Cuando llegó cerca del mar, el agua tenía un color de violeta y azul oscuro, pareciendo próxima a hincharse; no estaba verde y amarilla como la vez primera; sin embargo, reinaba la más completa calma. El pescador se acercó y dijo:
Tararira ondino, tararira ondino,
hermoso pescado, pequeño vecino,
mi pobre Isabel grita y se enfurece,
es preciso darla lo que se merece.
-¿Qué quiere tu mujer? -dijo el barbo.
-¡Ah! -contestó el marido medio turbado, quiere habitar un palacio grande de piedra.
-Vete, replicó el barbo, la encontrarás a la puerta.
Marchó el marido, creyendo volver a su morada; pero cuando se acercaba a ella, vio en su lugar un gran palacio de piedra. Su mujer, que se hallaba en lo alto de las gradas, iba a entrar dentro; le cogió de la mano y le dijo: -Entra conmigo. -La siguió. Tenía el palacio un inmenso vestíbulo, cuyas paredes eran de mármol; numerosos criados abrían las puertas con grande estrépito delante de sí; las paredes resplandecían con los dorados y estaban cubiertas de hermosas colgaduras; las sillas y las mesas de las habitaciones eran de oro; veíanse suspendidas de los techos millares de arañas de cristal, y había alfombras en todas las salas y piezas; las mesas estaban cargadas de los vinos y manjares más exquisitos, hasta el punto que parecía iban a romperse bajo su peso. Detrás del palacio había un patio muy grande, con establos para las vacas y caballerizas para los caballos y magníficos coches; había además un grande y hermoso jardín, adornado de las flores más hermosas y de árboles frutales, y por último, un parque de lo menos una legua de largo, donde se veían ciervos, gamos, liebres y todo cuanto se pudiera apetecer.
-¿No es muy hermoso todo esto? -dijo la mujer.
-¡Oh!, ¡sí! -repuso el marido; quedémonos aquí y viviremos muy contentos.
-Ya reflexionaremos, dijo la mujer, durmamos primero; y nuestras gentes se acostaron.
A la mañana siguiente despertó la mujer siendo ya muy de día y vio desde su cama la hermosa campiña que se ofrecía a su vista; el marido se estiró al despertarse; diole ella con el codo y le dijo:
-Marido mío, levántate y mira por la ventana; ¿ves?, ¿no podíamos llegar a ser reyes de todo este país? Corre a buscar al barbo y seremos reyes.
-¡Ah!, mujer, repuso el marido, y por qué hemos de ser reyes, yo no tengo ganas de serlo.
-Pues si tú no quieres ser rey, replicó la mujer, yo quiero ser reina. Ve a buscar al barbo, yo quiero ser reina.
-¡Ah!, mujer, insistió el marido; ¿para qué quieres ser reina? Yo no quiero decirle eso.
-¿Y por qué no? -dijo la mujer; ve al instante; es preciso que yo sea reina.
El marido fue, pero estaba muy apesadumbrado de que su mujer quisiese ser reina. No me parece bien, no me parece bien en realidad, pensaba para sí. No quiero ir; y fue sin embargo.
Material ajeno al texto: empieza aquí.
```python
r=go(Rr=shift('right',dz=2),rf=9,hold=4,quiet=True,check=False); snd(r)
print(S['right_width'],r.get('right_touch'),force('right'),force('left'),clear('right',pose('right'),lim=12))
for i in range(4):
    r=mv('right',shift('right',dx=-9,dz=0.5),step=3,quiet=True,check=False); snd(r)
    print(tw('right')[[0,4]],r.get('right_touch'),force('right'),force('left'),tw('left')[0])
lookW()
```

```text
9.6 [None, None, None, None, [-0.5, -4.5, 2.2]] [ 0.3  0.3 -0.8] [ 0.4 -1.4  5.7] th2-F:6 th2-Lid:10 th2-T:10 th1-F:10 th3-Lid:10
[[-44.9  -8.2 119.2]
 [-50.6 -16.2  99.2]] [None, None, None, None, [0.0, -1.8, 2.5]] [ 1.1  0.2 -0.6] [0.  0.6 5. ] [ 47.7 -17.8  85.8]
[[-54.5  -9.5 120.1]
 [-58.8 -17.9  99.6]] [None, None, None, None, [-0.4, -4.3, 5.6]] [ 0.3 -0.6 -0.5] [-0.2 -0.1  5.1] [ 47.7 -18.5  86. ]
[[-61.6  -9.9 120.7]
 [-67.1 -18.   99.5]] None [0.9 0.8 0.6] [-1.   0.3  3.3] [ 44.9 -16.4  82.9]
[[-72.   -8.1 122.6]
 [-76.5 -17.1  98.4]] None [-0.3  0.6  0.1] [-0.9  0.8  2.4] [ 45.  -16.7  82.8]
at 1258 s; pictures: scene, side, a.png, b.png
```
Cuando se acercó al mar, estaba de un color gris, el agua subía a borbotones desde el fondo a la superficie y tenía un olor fétido; se adelantó y dijo:
Tararira ondino, tararira ondino,
hermoso pescado, pequeño vecino,
mi pobre Isabel grita y se enfurece;
es preciso darla lo que se merece.
-¿Y qué quiere tu mujer? -dijo el barbo.
-¡Ah! -contestó el marido; quiere ser reina.
-Vuelve, que ya lo es, replicó el barbo.
Partió el marido, y cuando se acercaba al palacio, vio que se había hecho mucho mayor y tenía una torre muy alta decorada con magníficos adornos. A la puerta había guardias de centinela y una multitud de soldados con trompetas y timbales. Cuando entró en el edificio vio por todas partes mármol del más puro, enriquecido con oro, tapices de terciopelo y grandes cofres de oro macizo. Le abrieron las puertas de la sala: toda la corte se hallaba reunida y su mujer estaba sentada en un elevado trono de oro y de diamantes; llevaba en la cabeza una gran corona de oro, tenía en la mano un cetro de oro puro enriquecido de piedras preciosas, y a su lado estaban colocadas en una doble fila seis jóvenes, cuyas estaturas eran tales, que cada una la llevaba la cabeza a la otra. Se adelantó y dijo:
-¡Ah, mujer!, ¿ya eres reina?
-Sí, le contestó, ya soy reina.
Se colocó delante de ella y la miró, y en cuanto la hubo contemplado por un instante, dijo:
-¡Ah, mujer!, ¡qué bueno es que seas reina! Ahora no tendrás ya nada que desear.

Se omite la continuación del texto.